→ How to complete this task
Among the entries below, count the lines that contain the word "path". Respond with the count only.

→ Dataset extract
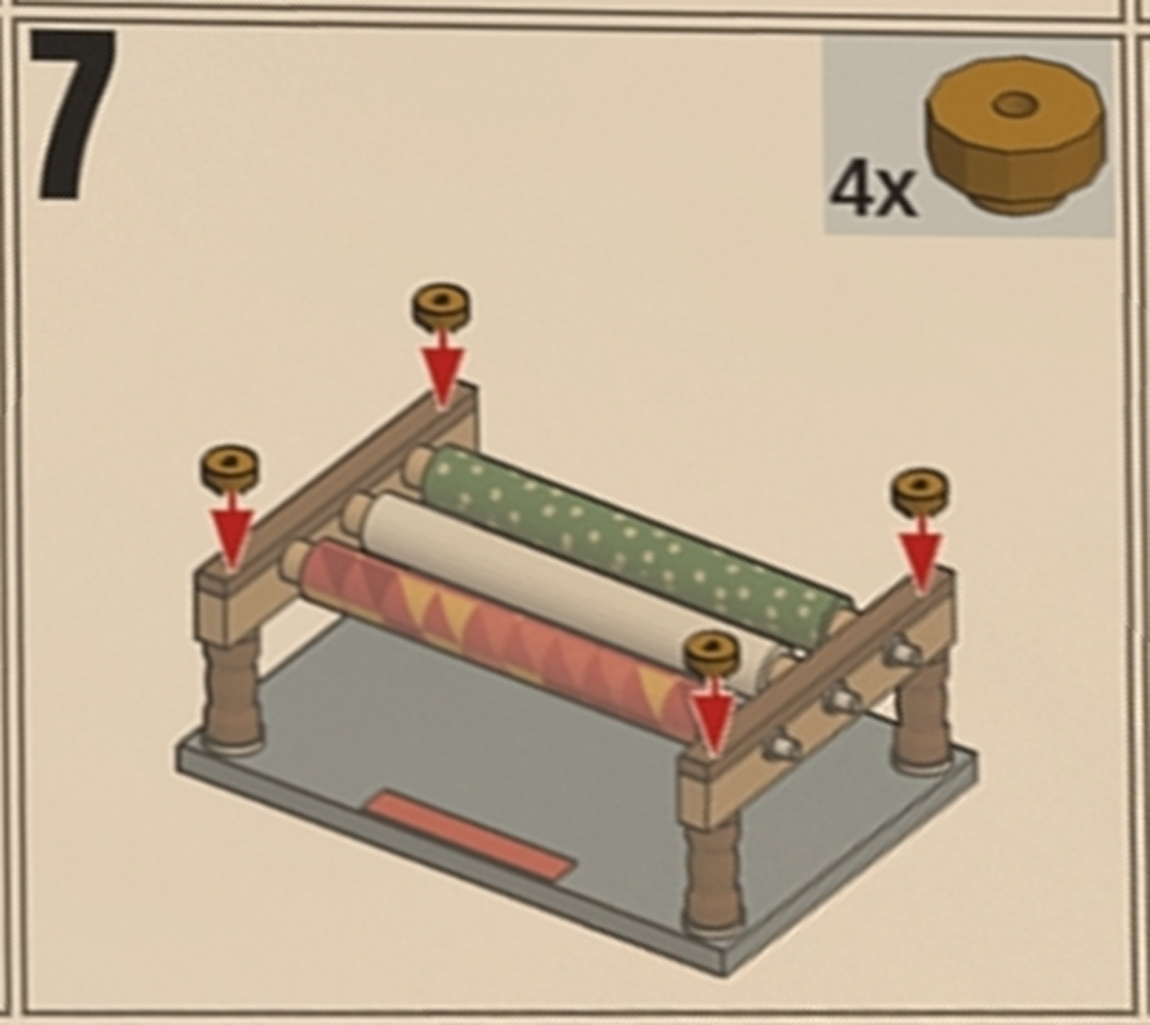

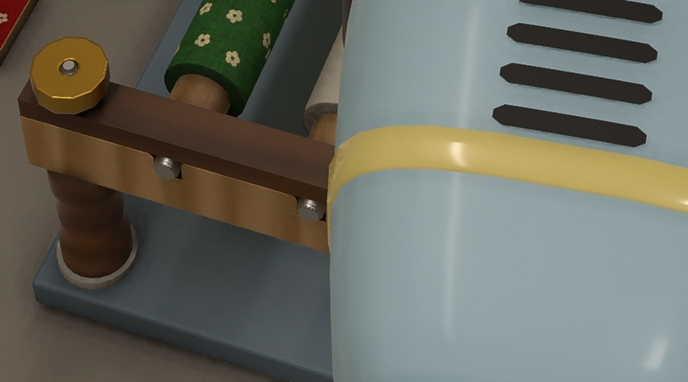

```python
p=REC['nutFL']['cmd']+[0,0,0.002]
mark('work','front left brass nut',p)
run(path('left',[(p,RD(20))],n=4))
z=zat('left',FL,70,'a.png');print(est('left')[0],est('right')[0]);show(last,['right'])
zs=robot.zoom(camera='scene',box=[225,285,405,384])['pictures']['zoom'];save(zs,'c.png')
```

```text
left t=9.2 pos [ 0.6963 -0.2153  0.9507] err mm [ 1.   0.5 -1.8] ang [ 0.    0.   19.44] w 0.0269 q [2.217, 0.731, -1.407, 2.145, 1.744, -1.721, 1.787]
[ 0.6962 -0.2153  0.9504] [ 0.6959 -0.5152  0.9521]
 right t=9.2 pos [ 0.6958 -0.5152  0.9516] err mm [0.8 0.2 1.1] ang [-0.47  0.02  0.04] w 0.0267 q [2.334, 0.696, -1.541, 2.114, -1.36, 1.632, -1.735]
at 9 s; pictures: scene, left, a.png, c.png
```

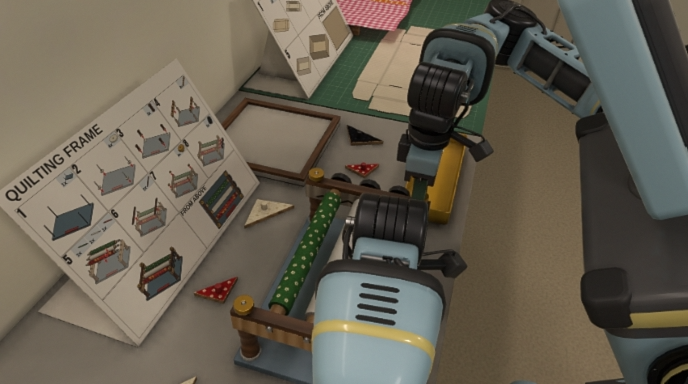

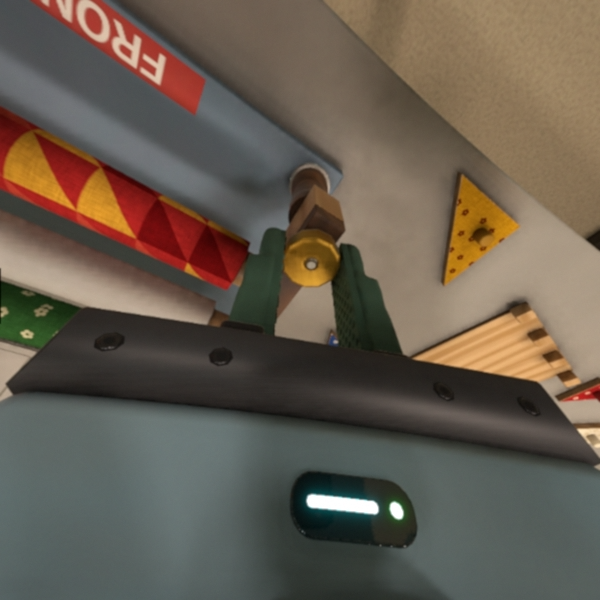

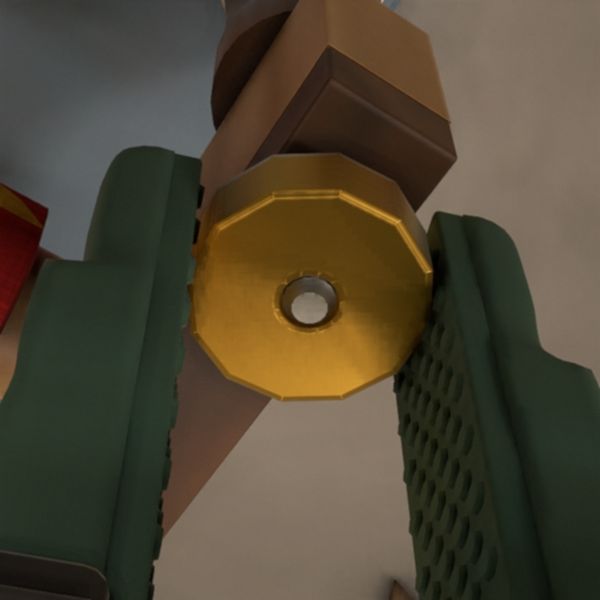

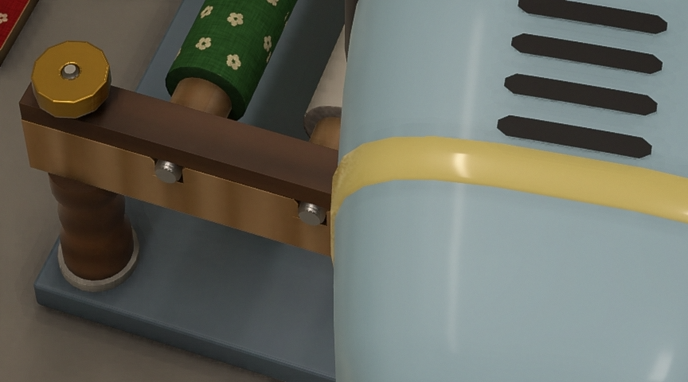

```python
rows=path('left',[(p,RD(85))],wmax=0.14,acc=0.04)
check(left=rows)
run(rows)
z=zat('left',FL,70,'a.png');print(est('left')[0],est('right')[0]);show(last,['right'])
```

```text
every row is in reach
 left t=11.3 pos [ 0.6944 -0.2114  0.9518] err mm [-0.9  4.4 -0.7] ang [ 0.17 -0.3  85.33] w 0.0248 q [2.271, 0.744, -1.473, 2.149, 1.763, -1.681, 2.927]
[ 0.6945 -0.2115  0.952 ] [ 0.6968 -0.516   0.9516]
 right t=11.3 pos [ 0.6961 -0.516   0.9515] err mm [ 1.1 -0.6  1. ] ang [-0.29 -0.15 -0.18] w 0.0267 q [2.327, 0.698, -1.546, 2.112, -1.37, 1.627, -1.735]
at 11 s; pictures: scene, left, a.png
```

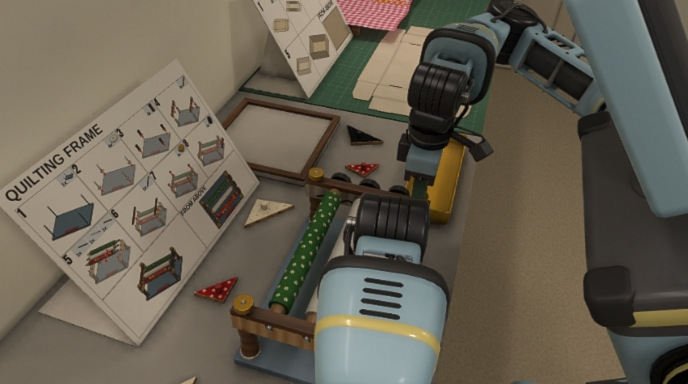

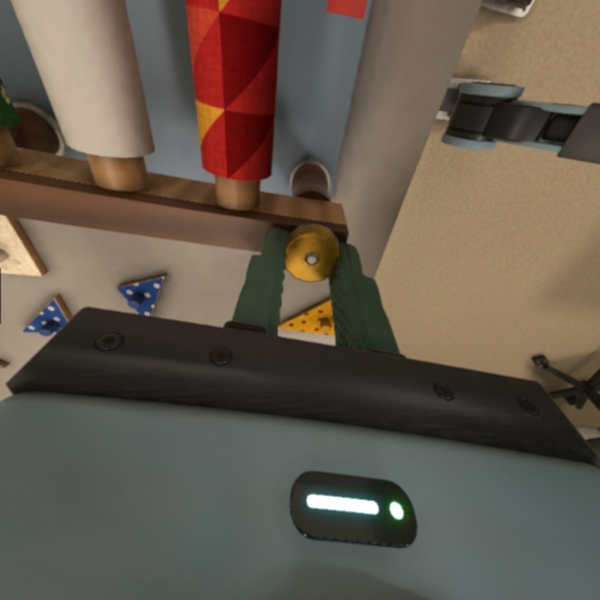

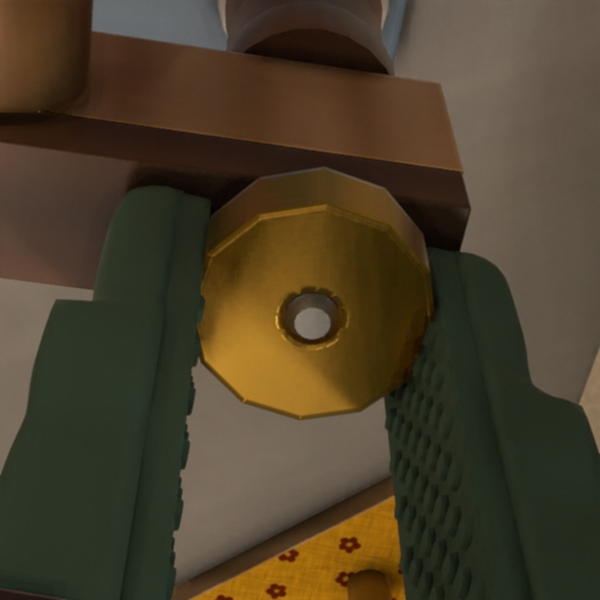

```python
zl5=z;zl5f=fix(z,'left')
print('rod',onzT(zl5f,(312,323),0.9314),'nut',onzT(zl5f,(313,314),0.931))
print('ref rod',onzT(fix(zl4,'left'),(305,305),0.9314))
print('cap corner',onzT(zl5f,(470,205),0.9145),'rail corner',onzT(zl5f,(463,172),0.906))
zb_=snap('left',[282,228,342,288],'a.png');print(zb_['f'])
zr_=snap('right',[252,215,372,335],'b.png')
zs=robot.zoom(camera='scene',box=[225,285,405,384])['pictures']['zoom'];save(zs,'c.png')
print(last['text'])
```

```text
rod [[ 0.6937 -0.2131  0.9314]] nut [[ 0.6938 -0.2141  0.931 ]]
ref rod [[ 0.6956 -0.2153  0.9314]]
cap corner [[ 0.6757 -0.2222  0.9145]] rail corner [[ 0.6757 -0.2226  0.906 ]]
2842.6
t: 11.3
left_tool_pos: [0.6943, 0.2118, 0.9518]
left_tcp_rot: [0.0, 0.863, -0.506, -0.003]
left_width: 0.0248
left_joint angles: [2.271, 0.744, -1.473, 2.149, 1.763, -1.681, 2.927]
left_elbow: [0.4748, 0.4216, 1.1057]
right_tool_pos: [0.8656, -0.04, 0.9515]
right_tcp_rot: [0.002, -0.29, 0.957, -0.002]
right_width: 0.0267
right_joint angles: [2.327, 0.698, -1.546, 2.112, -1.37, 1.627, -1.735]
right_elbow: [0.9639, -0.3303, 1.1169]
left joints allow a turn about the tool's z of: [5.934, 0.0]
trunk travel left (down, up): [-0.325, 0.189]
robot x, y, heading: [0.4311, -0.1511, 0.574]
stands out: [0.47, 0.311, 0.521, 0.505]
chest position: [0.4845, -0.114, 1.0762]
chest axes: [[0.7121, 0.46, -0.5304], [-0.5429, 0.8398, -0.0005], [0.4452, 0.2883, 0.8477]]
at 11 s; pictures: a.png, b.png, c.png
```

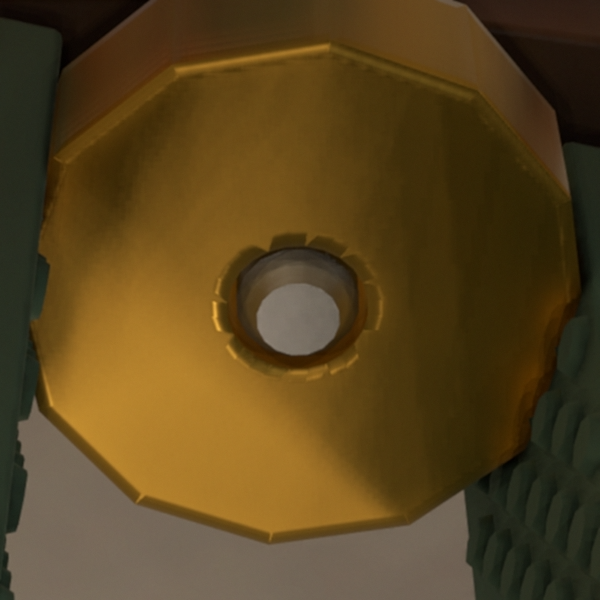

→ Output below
2